In 1998, Paul Wilson described three subspecies that are accepted by the Australian Plant Census:
- Boronia scabra subsp. attenuata Paul G.Wilson has flowers that sometimes have five sepals and petals;
- Boronia scabra subsp. condensata Paul G.Wilson has rough stamen filaments;
- Boronia scabra Lindl. scabra has smooth stamen filaments.

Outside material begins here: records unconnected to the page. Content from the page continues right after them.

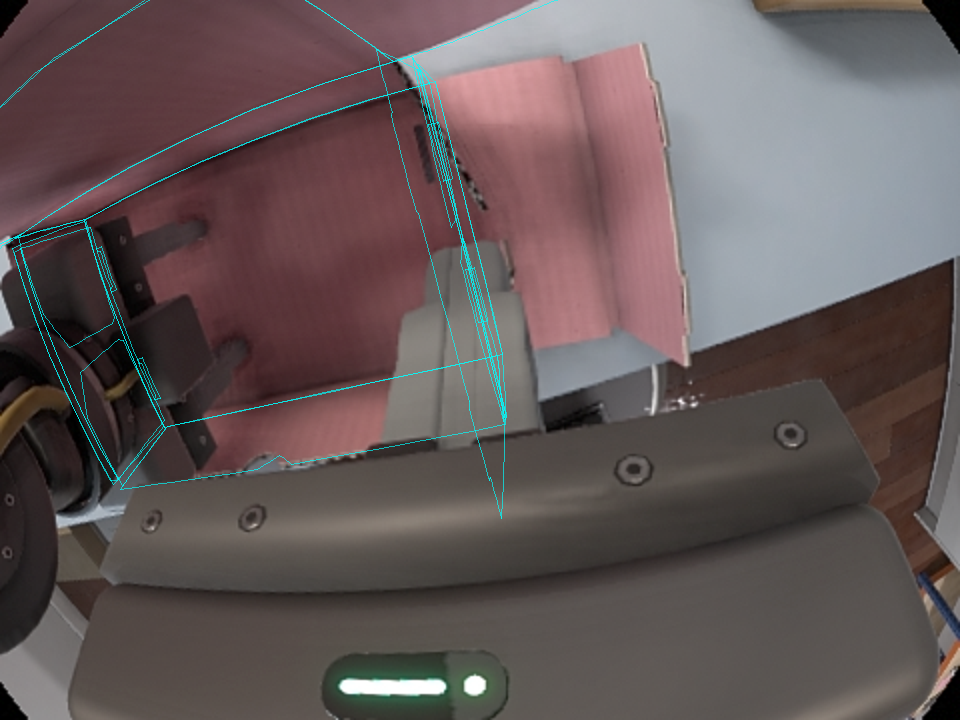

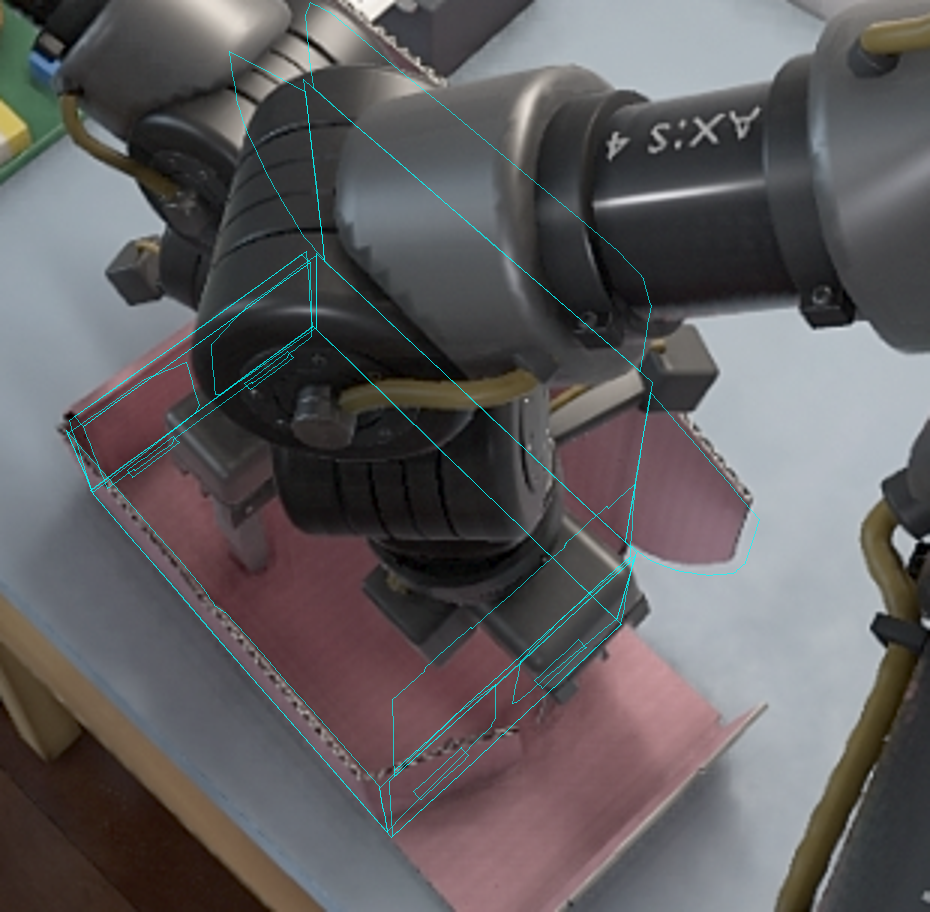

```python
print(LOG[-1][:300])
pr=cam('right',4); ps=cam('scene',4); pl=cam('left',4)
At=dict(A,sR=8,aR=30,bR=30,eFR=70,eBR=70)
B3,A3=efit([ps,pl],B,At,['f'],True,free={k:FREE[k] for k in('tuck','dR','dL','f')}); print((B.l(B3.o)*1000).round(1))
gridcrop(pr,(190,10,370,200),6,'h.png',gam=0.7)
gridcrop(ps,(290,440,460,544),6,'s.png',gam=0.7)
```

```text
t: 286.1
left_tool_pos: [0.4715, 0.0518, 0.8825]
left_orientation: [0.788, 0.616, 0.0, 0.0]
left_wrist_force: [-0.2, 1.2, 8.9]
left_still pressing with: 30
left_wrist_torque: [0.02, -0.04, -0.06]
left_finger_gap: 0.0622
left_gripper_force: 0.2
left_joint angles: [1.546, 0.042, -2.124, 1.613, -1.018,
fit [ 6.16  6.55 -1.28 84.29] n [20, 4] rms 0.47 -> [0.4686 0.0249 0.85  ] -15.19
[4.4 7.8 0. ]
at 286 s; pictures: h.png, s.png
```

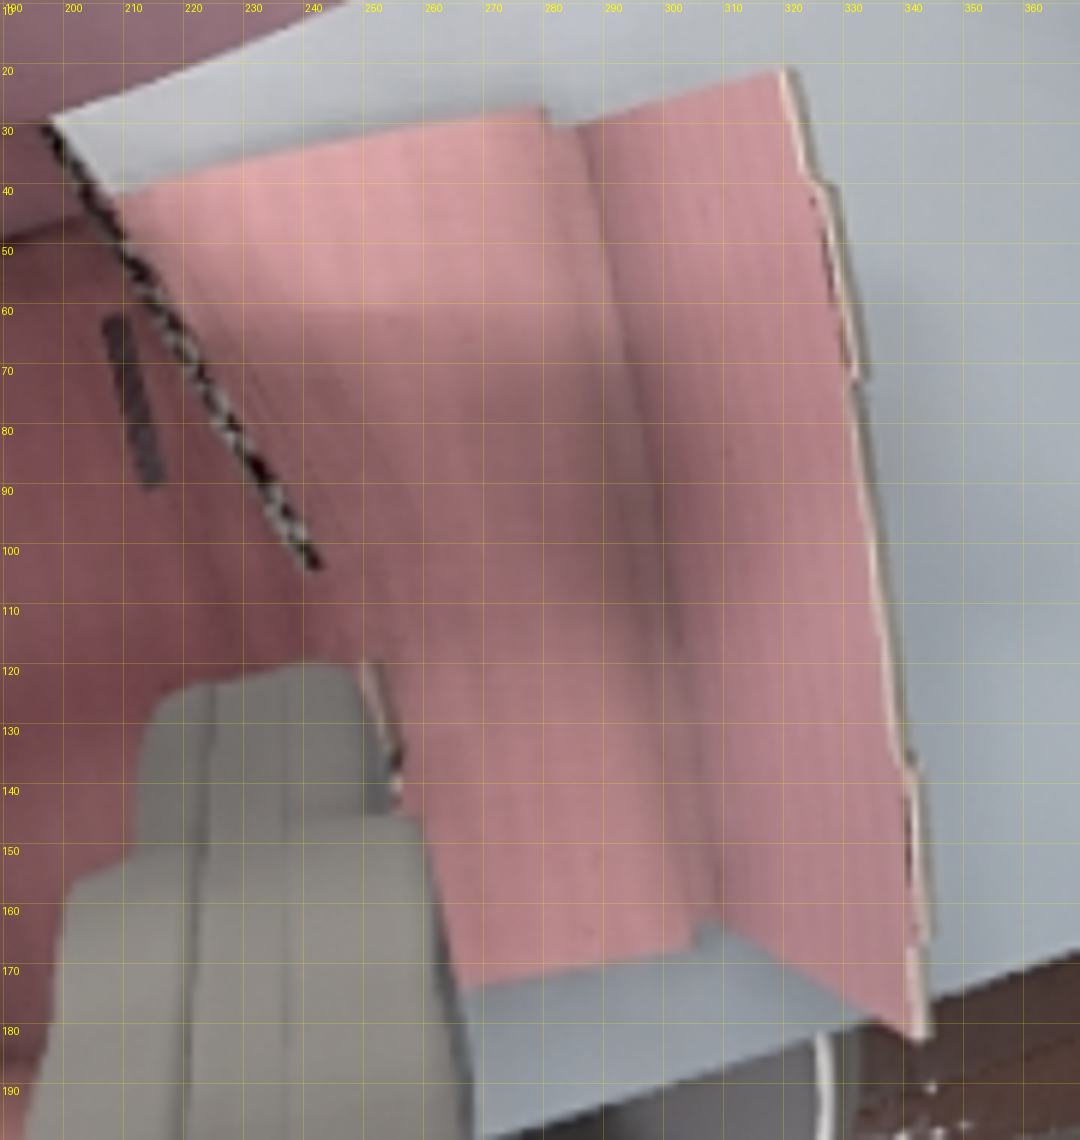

== Distribution and habitat==
Subspecies attenuata grows among granite rocks at Cape Le Grande and on the nearby Recherche Archipelago, subspecies condensata grows near Badgingarra, often in gravel, and subspecies scabra grows in a variety of habitats including jarrah forest and kwongan between Geraldton, Gingin, Woodanilling, the Stirling Range and Cape Arid National Park.

==Conservation==
Subspecies scabra is classified as "not threatened" by the Western Australian Government Department of Parks and Wildlife but subspecies attenuata is classified as "Priority Three", meaning that it is poorly known and known from only a few locations but is not under imminent threat, and subspecies condensata is classified as "Priority Two" meaning that it is poorly known and from only one or a few locations.